Touch ID and color accuracy retention — The MacBook's Touch ID is faster and more reliable than fingerprint-in-power-button. The Liquid Retina IPS panel holds factory color calibration for the full ownership cycle. OLED panels drift slightly over years.

Resale value — A 5-year-old MacBook Air retains 40-50% of MSRP. A 5-year-old ZenBook retains 15-25%. Over an upgrade cycle, the MacBook's effective cost is often lower despite the higher sticker.

Where ASUS ZenBook 14 OLED Wins

OLED display tech — True blacks, infinite contrast, 120Hz refresh, full DCI-P3 coverage and HDR-600. For photo grading, video color work, and movies, the ZenBook's panel is visibly superior to the MacBook's IPS. The MacBook's IPS is excellent — but it's still IPS. OLED is the dividing line.

Windows 11 + x86 software compatibility — Enterprise tools, niche Windows-only software, Visual Studio with .NET on Windows, AutoCAD, SolidWorks, most games — all run natively. macOS requires Parallels ($129/yr) or simply can't run some software at all. For Windows-shop developers and most enterprises, this is the deciding factor.

HDMI 2.1 and USB-A built in — Plug into a projector, a USB stick, or an external monitor without dongles. The MacBook Air requires a USB-C hub ($30-80) the moment you leave the house. The ZenBook is dock-and-go.

Fingerprint + Windows Hello face recognition — Two biometric login paths. The face login wakes the laptop and signs you in as you sit down — no key press. The MacBook only offers Touch ID; no face unlock.

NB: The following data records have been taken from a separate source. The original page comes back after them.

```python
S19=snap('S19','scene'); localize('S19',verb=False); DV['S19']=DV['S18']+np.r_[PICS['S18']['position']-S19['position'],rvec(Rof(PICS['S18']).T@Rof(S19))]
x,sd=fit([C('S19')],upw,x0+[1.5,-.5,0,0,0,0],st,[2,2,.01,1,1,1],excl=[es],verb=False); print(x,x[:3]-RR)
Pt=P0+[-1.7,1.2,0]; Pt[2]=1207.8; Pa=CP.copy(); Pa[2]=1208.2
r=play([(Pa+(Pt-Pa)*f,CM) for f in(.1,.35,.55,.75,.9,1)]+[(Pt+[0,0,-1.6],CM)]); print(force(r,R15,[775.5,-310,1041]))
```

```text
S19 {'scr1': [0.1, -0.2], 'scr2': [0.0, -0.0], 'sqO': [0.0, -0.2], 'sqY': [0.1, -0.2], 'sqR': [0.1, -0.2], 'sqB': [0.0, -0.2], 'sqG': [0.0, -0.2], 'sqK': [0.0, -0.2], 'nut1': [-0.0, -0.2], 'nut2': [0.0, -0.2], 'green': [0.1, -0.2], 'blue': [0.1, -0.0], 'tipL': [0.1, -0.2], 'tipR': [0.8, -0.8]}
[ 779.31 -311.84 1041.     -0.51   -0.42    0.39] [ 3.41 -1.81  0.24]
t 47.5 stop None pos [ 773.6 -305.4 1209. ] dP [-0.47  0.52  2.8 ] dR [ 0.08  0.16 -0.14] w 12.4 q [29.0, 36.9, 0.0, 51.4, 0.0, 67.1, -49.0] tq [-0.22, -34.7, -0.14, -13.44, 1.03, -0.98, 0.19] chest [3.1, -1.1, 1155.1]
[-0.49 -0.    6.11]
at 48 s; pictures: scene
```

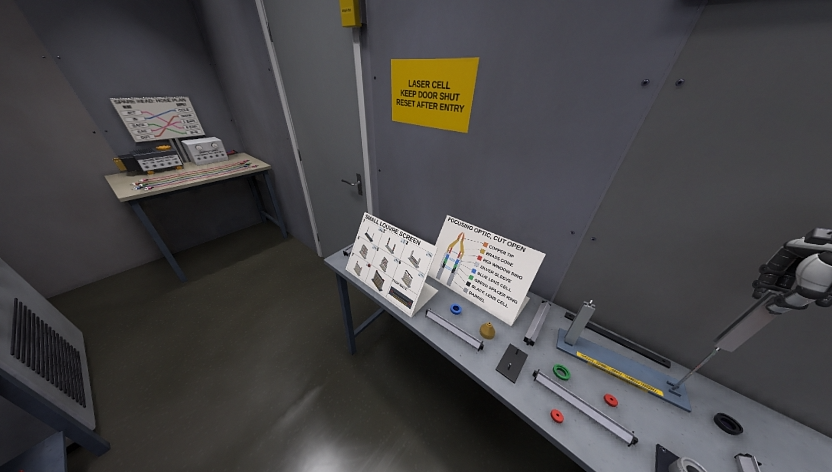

Price advantage — Equivalent 16GB / 512GB configurations are typically $200-400 cheaper on the ZenBook. For students, contractors and price-sensitive buyers, that gap funds a Wi-Fi 7 router or an external monitor.

Lighter and more portable — 2.82 lb vs 3.3 lb. Half a pound matters across a year of commuting. The 14" footprint also fits standard backpack laptop sleeves more easily than the 15" MacBook.

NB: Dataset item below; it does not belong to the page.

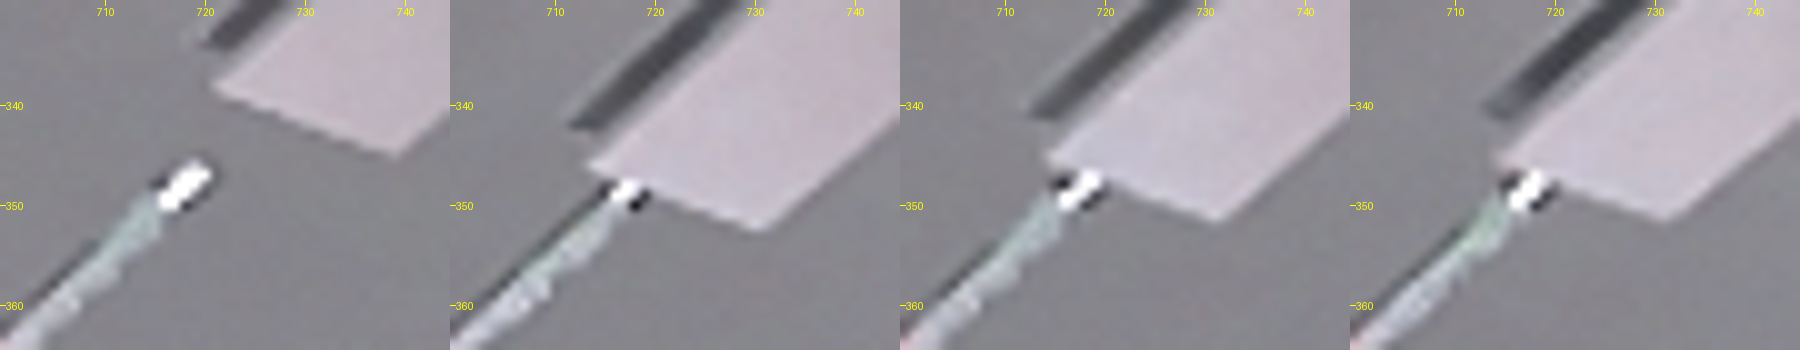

OLED for color work — Photographers and colorists who work outside of Apple's Final Cut/Logic ecosystem get a calibration-ready OLED panel with hardware HDR. Pair with Lightroom Classic or DaVinci Resolve and the OLED earns its premium.

Which One Should You Buy?

Best for iPhone owners — MacBook Air 15" M4

If your phone is an iPhone, the ecosystem integration alone justifies the MacBook. AirDrop, iMessage, Continuity Camera, unlock-with-Apple-Watch and seamless tab handoff in Safari add up to material daily friction reduction. Buy the MacBook and stop fighting the operating system.

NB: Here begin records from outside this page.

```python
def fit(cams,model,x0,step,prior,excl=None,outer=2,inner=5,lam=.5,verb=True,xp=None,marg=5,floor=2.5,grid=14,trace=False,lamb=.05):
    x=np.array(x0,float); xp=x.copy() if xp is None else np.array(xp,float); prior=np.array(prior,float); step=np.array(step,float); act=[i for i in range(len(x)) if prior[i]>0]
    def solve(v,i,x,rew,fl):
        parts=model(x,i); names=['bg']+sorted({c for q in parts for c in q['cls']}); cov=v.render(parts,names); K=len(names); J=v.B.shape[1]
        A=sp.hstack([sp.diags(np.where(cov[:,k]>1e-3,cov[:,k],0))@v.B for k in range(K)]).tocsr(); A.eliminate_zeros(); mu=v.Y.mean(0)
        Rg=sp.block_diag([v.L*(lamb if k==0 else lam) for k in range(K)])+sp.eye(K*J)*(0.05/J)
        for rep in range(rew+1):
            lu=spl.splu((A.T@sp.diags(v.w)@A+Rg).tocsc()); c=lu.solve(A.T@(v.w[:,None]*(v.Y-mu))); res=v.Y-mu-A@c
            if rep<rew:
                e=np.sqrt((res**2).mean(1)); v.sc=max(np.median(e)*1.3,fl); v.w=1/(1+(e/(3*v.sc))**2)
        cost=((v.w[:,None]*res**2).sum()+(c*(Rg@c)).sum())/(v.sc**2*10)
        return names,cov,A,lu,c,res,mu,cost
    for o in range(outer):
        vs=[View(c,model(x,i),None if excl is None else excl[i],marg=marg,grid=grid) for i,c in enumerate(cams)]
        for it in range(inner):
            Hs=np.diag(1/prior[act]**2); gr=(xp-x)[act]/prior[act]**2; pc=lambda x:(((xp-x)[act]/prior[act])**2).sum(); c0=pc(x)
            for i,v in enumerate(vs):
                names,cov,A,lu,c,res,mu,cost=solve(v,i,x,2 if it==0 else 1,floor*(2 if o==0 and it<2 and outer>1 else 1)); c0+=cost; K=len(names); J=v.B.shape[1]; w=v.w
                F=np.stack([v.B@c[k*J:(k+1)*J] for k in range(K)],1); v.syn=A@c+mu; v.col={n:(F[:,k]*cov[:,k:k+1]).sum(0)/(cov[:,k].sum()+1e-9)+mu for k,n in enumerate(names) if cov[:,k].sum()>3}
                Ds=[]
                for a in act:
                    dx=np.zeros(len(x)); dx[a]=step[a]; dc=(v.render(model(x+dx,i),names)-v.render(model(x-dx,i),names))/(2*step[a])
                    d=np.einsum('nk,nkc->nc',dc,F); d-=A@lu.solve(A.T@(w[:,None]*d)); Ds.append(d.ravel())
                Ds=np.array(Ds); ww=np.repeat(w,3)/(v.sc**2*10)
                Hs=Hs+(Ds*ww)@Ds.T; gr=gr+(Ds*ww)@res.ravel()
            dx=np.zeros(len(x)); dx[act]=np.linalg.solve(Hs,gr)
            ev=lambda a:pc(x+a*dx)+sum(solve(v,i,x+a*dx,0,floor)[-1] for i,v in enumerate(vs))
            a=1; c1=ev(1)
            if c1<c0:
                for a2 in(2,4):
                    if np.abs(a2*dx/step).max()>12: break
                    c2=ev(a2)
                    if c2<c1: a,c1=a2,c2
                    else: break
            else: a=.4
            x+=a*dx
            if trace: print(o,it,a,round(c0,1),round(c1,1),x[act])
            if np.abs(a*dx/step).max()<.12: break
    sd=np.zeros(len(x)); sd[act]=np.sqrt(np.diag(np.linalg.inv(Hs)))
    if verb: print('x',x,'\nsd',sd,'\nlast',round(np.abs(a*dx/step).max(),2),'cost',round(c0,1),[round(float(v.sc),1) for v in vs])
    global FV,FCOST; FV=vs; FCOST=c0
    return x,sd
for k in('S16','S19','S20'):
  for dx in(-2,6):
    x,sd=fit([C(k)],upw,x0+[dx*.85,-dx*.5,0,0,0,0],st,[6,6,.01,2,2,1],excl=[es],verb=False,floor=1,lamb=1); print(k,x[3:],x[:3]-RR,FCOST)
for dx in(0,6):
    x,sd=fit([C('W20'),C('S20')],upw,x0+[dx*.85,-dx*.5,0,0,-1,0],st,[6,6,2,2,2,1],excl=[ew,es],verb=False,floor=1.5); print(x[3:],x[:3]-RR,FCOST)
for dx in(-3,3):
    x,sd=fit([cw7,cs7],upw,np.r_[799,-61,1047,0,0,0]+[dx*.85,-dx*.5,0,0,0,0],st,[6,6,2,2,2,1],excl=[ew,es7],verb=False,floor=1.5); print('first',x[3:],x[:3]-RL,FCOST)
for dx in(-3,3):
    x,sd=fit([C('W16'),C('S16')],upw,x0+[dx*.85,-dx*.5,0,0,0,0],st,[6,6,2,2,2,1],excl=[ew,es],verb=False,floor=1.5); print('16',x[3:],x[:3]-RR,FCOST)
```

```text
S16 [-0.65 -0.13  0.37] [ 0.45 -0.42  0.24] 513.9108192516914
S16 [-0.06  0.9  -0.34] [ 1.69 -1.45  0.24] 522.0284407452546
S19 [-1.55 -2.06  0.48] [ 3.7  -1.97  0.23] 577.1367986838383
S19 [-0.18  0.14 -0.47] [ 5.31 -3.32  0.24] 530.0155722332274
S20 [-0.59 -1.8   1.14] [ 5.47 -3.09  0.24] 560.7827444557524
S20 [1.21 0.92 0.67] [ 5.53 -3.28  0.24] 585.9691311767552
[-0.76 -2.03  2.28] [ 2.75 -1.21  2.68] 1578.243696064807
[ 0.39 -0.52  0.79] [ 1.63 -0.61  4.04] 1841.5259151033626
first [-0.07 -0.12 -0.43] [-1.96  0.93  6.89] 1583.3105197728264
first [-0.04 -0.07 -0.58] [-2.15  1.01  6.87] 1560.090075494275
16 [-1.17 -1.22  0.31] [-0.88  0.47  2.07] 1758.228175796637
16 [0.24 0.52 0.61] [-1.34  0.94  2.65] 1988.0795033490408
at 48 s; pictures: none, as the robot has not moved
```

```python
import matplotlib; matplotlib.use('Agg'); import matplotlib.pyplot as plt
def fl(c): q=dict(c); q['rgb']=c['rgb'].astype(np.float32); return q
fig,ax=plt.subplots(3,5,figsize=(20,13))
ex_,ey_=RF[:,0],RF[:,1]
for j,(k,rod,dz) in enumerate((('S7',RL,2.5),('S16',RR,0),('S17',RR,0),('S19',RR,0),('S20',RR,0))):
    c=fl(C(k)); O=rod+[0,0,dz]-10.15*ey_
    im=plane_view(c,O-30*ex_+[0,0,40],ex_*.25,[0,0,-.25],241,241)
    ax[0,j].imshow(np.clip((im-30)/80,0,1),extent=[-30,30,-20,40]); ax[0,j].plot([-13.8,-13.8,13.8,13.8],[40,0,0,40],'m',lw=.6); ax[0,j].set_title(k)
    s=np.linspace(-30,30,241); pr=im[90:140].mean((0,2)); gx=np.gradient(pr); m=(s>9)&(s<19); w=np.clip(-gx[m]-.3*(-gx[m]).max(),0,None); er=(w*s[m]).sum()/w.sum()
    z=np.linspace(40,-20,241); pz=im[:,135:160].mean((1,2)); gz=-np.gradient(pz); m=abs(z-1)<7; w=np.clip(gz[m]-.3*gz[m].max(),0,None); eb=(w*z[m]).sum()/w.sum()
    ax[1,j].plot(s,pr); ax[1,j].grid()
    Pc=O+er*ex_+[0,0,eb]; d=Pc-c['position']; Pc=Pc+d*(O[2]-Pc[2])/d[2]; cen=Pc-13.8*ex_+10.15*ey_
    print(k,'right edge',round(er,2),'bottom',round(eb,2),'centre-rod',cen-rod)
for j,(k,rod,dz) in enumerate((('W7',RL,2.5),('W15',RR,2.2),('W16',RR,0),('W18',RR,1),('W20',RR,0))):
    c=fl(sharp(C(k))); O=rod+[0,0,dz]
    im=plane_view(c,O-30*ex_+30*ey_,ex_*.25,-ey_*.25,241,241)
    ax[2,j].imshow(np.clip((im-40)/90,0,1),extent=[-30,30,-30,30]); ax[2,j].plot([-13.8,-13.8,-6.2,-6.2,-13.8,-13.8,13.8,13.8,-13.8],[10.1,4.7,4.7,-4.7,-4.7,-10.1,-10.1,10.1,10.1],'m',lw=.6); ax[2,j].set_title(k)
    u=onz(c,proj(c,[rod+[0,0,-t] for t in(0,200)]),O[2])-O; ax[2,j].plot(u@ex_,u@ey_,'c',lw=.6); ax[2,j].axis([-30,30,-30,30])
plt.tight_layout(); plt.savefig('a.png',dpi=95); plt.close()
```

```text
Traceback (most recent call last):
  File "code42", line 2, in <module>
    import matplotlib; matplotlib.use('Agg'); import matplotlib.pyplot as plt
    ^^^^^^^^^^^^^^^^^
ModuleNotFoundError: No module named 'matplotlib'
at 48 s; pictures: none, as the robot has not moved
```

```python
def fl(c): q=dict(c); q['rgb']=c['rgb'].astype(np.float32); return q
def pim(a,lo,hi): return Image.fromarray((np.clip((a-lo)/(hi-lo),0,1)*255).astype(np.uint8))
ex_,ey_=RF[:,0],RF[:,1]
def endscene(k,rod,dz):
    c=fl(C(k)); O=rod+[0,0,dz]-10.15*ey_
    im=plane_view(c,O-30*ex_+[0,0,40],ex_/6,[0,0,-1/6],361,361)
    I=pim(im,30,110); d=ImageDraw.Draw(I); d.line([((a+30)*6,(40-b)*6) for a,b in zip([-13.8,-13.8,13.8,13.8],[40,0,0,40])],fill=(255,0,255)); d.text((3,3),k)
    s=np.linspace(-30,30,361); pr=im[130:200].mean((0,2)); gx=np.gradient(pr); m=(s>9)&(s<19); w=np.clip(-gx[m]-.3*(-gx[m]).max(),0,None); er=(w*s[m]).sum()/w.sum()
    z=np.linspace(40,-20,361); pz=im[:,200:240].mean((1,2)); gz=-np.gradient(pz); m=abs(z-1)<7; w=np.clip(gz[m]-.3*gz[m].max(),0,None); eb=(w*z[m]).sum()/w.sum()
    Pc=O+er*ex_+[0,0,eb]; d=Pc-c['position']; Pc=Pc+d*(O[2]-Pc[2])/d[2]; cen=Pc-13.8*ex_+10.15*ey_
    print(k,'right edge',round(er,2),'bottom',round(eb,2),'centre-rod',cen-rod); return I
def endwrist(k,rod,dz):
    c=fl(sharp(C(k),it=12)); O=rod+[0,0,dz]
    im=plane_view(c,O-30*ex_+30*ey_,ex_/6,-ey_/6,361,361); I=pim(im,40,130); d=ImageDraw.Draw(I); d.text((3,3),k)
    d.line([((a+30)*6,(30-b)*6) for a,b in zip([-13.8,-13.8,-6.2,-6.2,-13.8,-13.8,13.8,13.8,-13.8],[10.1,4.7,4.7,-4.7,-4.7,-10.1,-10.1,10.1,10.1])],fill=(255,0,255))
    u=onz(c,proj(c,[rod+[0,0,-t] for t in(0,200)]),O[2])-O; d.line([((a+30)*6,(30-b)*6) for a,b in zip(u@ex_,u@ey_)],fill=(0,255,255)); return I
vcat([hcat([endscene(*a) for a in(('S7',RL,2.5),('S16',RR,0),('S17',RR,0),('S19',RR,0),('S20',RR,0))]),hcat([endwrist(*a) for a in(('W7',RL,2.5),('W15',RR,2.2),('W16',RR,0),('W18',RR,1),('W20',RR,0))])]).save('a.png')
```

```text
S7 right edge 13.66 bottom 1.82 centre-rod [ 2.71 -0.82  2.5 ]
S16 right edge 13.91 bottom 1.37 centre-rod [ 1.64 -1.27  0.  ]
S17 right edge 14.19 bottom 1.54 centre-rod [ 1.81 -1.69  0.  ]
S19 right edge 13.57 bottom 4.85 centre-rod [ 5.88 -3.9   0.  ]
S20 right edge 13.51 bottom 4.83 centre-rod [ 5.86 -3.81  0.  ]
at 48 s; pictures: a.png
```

See MacBook Air 15" M4 on Amazon → →

Best for video editor on the go — MacBook Air 15" M4

Final Cut Pro on M4 is fast, fanless, and runs all day on battery. The unified memory architecture means 4K ProRes timelines edit smoothly even on the 16GB model. The 6-speaker spatial audio system is genuinely useful for monitoring without headphones. For mobile video work outside a studio, the MacBook is the right tool.

See MacBook Air 15" M4 on Amazon → →

Best for cross-platform software development — ASUS ZenBook 14 OLED

Windows-shop developers, .NET teams, and engineers who need x86 Docker or Windows-specific tooling are better served by the ZenBook. Add WSL2 for a Linux dev environment and you have the broadest software compatibility available in a 14" form factor. The Intel Core Ultra variant is the safer pick for native x86 emulation; Snapdragon X is improving but still has compatibility edge cases in 2026.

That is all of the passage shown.